March 07, 2019

Does the Clean Water Act Cover Discharges to or Through Groundwater, Part III?

Posted on March 7, 2019 by David Buente

In both 2016 and 2017, I blogged to discuss a key Clean Water Act (“CWA”) jurisdictional issue:  whether the indirect discharge of pollutants into groundwater which is hydrologically connected to a surface water of the United States is regulated under the CWA.  At the time, the district courts were split on this issue, and the only courts of appeals to rule on this point (a Fifth Circuit opinion from 2001 and a Seventh Circuit opinion from 1994) got the issue right by rejecting CWA or Oil Pollution Act jurisdiction over such discharges.  Since then, the landscape has shifted dramatically.  In 2018 alone, three circuit courts weighed in on this topic in five decisions.  And, as noted on this blog last month, the Supreme Court recently granted a petition for certiorari in one of these cases, meaning that years of confusion will finally be resolved, in some fashion, by 2020. 

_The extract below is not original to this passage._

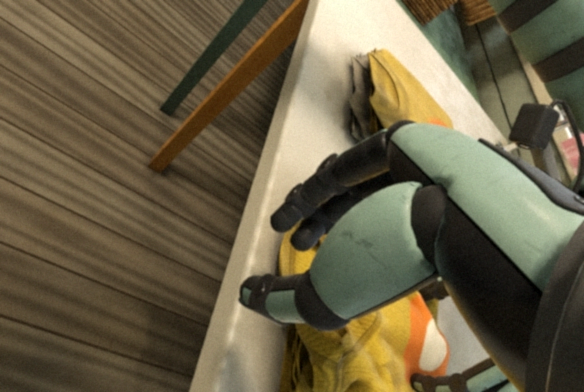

The first circuit court to issue an opinion in 2018 was the Ninth Circuit in February 2018, in Hawai’i Wildlife Fund v. County of Maui (the opinion was amended in March 2018).  That case addressed whether treated wastewater effluent which traveled from the County’s underground injection wells, through groundwater, into the nearby Pacific Ocean constituted discharges regulated under the CWA.  The Ninth Circuit held that the wastewater was a covered discharge since it came from a point source (the wells) and was “fairly traceable from the point source,” even if it did not make its way directly from the wells to the ocean. 

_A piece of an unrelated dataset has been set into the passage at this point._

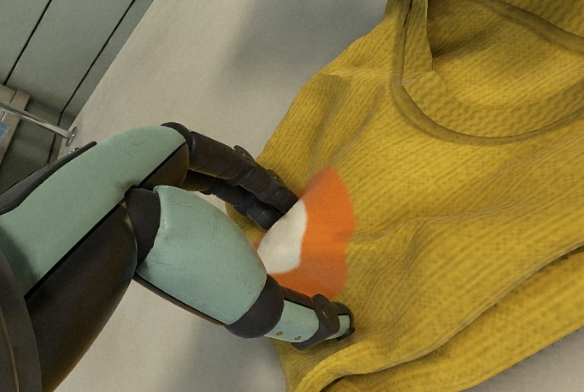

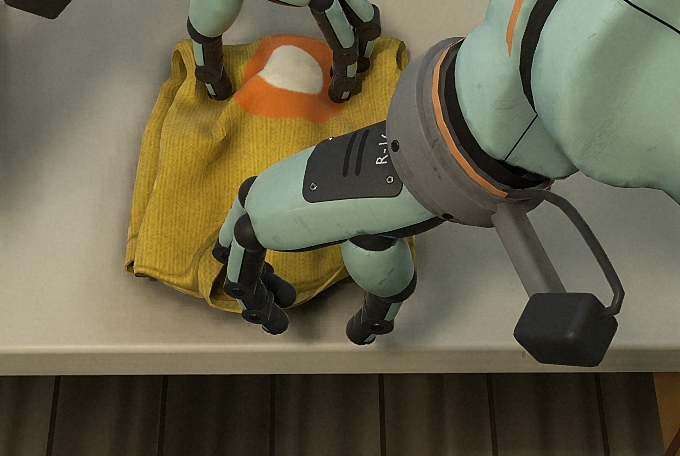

The next circuit to weigh in was the Fourth Circuit, in April 2018 in Upstate Forever v. Kinder Morgan Energy Partners, L.P.  This decision held that the movement of gasoline which resulted from a pipeline spill in 2014 and was allegedly still seeping through groundwater approximately 1000 feet into surface waters constituted a CWA discharge, since it originated from a point source (the pipeline rupture) and there was evidence of a “direct hydrological connection between [the] ground water and navigable waters….”  This decision in fact expands the CWA even further than the Maui opinion, because it held that the CWA covered discharges when the original release of pollutants from the point source has ceased, but the pollutants continue to travel diffusely through groundwater.  In a September 2018 decision, a different Fourth Circuit panel in Sierra Club v. Virginia Electric & Power Company acknowledged the Upstate Forever panel’s adoption of the direct hydrological connection theory but rejected liability on the grounds that the coal ash landfills and basins at issue were not point sources.   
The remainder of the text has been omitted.